Prognosis

Introduction

Morbidity related to Hashimoto's thyroiditis (HT) typically results from failure to reach the diagnosis of hypothyroidism or to institute L-thyroxine (L-T4) replacement therapy in adequate doses on part of the treating physician, or from failure on the part of the patient to take the replacement medication (i.e. non-compliance of the patient).

With early diagnosis, timely institution of L-T4 replacement therapy, informed patient follow-up care, and attention to other attendant complications, the prognosis in HT is excellent, with patients leading a normal life. Untreated myxedema coma has a poor prognosis and a high mortality rate. Even with early detection and appropriate treatment, mortality ranges from 30% to 60% (Werner, 2000; Arlot, 1991).

The study by Ono et al reported that, as revealed through multivariable logistic regression, a higher in-hospital mortality rate in myxedema coma was associated with older age and catecholamine use (with or without steroids) (Ono et al., 2017).

Transient periods of thyrotoxicosis sometimes occur, and rarely the illness may progress to full hyperthyroid Graves' disease with active orbito-pathy (exophthalmos, inflamed eyes).

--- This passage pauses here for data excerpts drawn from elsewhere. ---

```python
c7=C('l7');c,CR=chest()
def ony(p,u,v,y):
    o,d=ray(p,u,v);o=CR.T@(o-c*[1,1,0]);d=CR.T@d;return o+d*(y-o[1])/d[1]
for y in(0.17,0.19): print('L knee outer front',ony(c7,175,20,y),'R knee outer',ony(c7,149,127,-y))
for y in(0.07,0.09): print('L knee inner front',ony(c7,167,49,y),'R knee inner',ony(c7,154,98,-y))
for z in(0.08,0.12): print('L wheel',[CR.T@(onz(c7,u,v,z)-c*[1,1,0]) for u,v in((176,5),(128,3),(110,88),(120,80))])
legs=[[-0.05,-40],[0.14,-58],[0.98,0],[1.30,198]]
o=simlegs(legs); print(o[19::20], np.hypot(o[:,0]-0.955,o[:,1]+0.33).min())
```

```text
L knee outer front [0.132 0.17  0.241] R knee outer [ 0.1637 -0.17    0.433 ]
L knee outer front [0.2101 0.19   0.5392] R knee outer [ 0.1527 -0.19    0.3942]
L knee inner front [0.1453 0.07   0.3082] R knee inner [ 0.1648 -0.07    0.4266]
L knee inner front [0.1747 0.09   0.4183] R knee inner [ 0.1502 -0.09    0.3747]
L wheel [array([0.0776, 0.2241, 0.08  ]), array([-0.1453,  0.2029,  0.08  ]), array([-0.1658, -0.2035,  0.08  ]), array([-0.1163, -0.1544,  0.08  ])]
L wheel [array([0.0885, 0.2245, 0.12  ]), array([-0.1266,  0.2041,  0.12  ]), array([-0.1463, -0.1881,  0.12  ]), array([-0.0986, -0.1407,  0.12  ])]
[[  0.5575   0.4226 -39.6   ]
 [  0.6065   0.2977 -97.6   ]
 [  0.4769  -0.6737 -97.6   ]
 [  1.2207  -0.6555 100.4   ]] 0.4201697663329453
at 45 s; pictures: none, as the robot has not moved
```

The increased prevalence of lipid disorders in association with untreated hypothyroidism has the potential to increase morbidity from coronary artery disease in patients with untreated or undertreated HT. A study by Sato et al suggested that in patients with heart failure, those with subclinical hypothyroidism have a worse prognosis, finding a significant increase in the rates of cardiac events and all-cause mortality in heart failure patients in the study with subclinical hypothyroidism compared with those who were euthyroid (Sato et al., 2018).

The relationship between papillary thyroid carcinoma (PTC) and HT has been controversial. Some investigations reported that the risk for PTCs is increased in patients with HT (Anand, Singh, Kushwaha, Hussain, & Sonkar, 2014). However, other studies have not observed a positive correlation (Jankovic, Le, & Hershman, 2013). The frequency of the association between PTC and HT ranges from 9% to 58% in a series of studies (Fugazzola, Colombo, Perrino, & Muzza, 2011). Whether HT represents a host immune response to PTC or just a chance occurrence remains unclear. Recently, studies have also focused on the influence of HT on the prognosis of PTC patients associated with HT. Several authors reported that the presence of HT in PTC is associated with smaller tumor size, less tumor invasion, a lower frequency of lymph node metastasis, less advanced TNM stage, and better prognosis (Kim, 2009; Kurukahvecioglu, 2007; Repplinger, 2008; Kiml 2011). In contrast, other studies reported that PTCs that coexist with HT are more likely to be bilateral and multifocal, resulting in a higher frequency of lymph node metastases (Consorti, 2010; Kebebew, 2001; Kim, 2010). Meta-analyses have indicated that HT is present in 26% of multifocal patients compared with 21% of unifocal patients (Lee, Kim, Choi, & Kim, 2003). Zhu et al. (2016) studied 763 PTC patients with and without HT. They reported that PTC patients with HT tended to exhibit multifocality (46.6% versus 21.6%, P < 0.001) and greater capsular invasion (43.3% versus 29.2%, P < 0.001) as compared to PTC patients without HT.